Procédure devant la cour :
Par une requête enregistrée le 10 octobre 2016 M.C..., représenté par MeB..., demande à la cour :
1°) d'annuler ce jugement du 24 juin 2016 du tribunal administratif de Rennes ;
2°) d'annuler l'arrêté du 21 janvier 2016 du préfet du Finistère ;
3°) d'enjoindre au préfet du Finistère de lui délivrer un titre de séjour ou de procéder à un nouvel examen de sa situation et, dans cette attente, de le munir d'une autorisation provisoire de séjour dans le délai d'un mois à compter de la notification de l'arrêt à intervenir, sous astreinte de 100 euros par jour de retard ;
4°) de mettre à la charge de l'Etat le versement à son conseil, sous réserve que celui-ci renonce à percevoir la part contributive de l'Etat au titre de l'aide juridictionnelle, d'une somme de 2 000 euros sur le fondement des dispositions combinées des articles L. 761-1 du code de justice administrative et 37 de la loi du 10 juillet 1991.
Il soutient que :
- le jugement attaqué a omis de statuer, d'une part, sur ses conclusions tendant à ce que qu'il soit enjoint au préfet de produire son entier dossier et, d'autre part, sur les circonstances humanitaires exceptionnelles ;
- la décision portant refus de titre de séjour méconnaît les dispositions du 7° de l'article L. 313-11 du code de l'entrée et du séjour des étrangers et du droit d'asile et les stipulations de l'article 8 de la convention européenne de sauvegarde des droits de l'homme et des libertés fondamentales ;
- cette décision méconnaît les dispositions du 11° de l'article L. 313-11 du code de l'entrée et du séjour des étrangers et du droit d'asile ;
- elle est entachée d'une erreur manifeste d'appréciation au regard des dispositions de de l'article L. 313-14 du code de l'entrée et du séjour des étrangers et du droit d'asile ;
- il s'en rapporte à ses moyens de légalité externe et interne présentés en première instance qu'il entend de nouveau invoquer en ce qui concerne la décision portant refus de titre de séjour ;
- la décision portant obligation de quitter le territoire français a été prise en méconnaissance de son droit à être entendu, protégé par le droit de l'Union européenne ;
- il s'en rapporte à ses moyens de légalité externe et interne présentés en première instance qu'il entend de nouveau invoquer en ce qui concerne cette décision et à la décision fixant la durée du délai de départ volontaire ;
- la décision fixant le pays de destination est illégale en raison de l'illégalité des décisions portant refus de titre de séjour et obligation de quitter le territoire français ;
- il s'en rapporte à ses écritures de première instance en ce qui concerne la décision l'obligeant à remettre son passeport et à se présenter une fois par semaine au commissariat.

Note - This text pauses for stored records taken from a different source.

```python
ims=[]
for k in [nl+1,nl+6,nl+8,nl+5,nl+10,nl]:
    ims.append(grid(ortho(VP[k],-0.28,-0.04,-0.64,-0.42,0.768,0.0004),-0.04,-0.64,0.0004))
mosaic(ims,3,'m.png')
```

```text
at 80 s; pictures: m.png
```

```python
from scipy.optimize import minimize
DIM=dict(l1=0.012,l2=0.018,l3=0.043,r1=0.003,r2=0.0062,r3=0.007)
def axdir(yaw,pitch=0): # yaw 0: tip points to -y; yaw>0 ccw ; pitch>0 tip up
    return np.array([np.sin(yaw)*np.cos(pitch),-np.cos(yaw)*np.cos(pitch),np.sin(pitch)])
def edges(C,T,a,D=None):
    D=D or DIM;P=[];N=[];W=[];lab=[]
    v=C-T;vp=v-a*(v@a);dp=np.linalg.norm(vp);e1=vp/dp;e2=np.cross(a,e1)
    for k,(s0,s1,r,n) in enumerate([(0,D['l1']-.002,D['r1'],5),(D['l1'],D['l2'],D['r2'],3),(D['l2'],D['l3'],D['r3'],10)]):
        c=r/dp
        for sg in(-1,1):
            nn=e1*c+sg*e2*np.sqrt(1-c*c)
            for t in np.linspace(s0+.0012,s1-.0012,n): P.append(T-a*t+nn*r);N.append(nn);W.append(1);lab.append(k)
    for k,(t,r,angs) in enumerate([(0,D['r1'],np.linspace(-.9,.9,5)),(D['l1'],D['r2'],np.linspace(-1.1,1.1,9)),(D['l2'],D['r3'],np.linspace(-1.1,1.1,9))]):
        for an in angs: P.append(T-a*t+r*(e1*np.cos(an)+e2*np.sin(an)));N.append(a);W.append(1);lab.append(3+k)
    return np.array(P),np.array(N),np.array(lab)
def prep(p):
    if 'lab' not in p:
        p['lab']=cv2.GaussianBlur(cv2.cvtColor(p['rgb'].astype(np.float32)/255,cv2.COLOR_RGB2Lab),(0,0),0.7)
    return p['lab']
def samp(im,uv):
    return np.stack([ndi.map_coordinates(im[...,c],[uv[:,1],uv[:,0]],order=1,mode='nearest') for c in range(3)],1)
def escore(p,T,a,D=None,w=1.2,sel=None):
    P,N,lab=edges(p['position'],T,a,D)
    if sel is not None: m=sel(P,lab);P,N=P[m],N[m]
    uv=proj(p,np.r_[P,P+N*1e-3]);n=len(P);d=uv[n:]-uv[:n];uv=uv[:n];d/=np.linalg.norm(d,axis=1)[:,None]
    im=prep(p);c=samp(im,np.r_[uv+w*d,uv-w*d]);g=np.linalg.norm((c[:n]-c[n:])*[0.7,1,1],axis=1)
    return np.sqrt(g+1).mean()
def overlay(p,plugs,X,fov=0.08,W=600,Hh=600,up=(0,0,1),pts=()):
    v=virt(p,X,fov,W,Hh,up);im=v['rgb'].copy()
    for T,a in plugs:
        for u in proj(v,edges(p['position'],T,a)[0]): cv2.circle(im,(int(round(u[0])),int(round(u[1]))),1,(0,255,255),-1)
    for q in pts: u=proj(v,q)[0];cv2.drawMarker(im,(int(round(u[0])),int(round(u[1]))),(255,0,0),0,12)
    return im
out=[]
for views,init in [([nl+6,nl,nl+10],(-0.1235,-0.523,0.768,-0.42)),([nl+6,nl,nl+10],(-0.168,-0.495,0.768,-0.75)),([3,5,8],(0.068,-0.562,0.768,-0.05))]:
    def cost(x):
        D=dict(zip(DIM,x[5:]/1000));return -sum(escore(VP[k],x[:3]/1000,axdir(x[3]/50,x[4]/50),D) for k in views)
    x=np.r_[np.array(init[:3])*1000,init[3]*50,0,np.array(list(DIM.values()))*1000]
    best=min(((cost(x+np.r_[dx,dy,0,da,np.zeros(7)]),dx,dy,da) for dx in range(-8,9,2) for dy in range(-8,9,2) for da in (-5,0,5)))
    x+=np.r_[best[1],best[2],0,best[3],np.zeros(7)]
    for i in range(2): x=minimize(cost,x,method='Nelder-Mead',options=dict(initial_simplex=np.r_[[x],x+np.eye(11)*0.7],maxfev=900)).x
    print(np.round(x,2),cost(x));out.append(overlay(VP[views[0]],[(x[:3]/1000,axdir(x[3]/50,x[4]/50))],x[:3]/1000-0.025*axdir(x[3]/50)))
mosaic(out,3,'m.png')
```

La requête a été communiquée le 20 octobre 2016 au préfet du Finistère qui n'a pas produit de mémoire.
M. C...a été admis au bénéfice de l'aide juridictionnelle totale par une décision du 21 septembre 2016.
Vu les autres pièces du dossier.
Vu :
- la convention européenne de sauvegarde des droits de l'homme et des libertés fondamentales ;
- la Charte des droits fondamentaux de l'Union européenne ;
- le code de l'entrée et du séjour des étrangers et du droit d'asile ;
- la loi n° 91-647 du 10 juillet 1991 ;
- le code de justice administrative.
Le président de la formation de jugement a dispensé le rapporteur public, sur sa proposition, de prononcer des conclusions à l'audience.
Les parties ont été régulièrement averties du jour de l'audience.
Le rapport de M. Coiffet a été entendu au cours de l'audience publique.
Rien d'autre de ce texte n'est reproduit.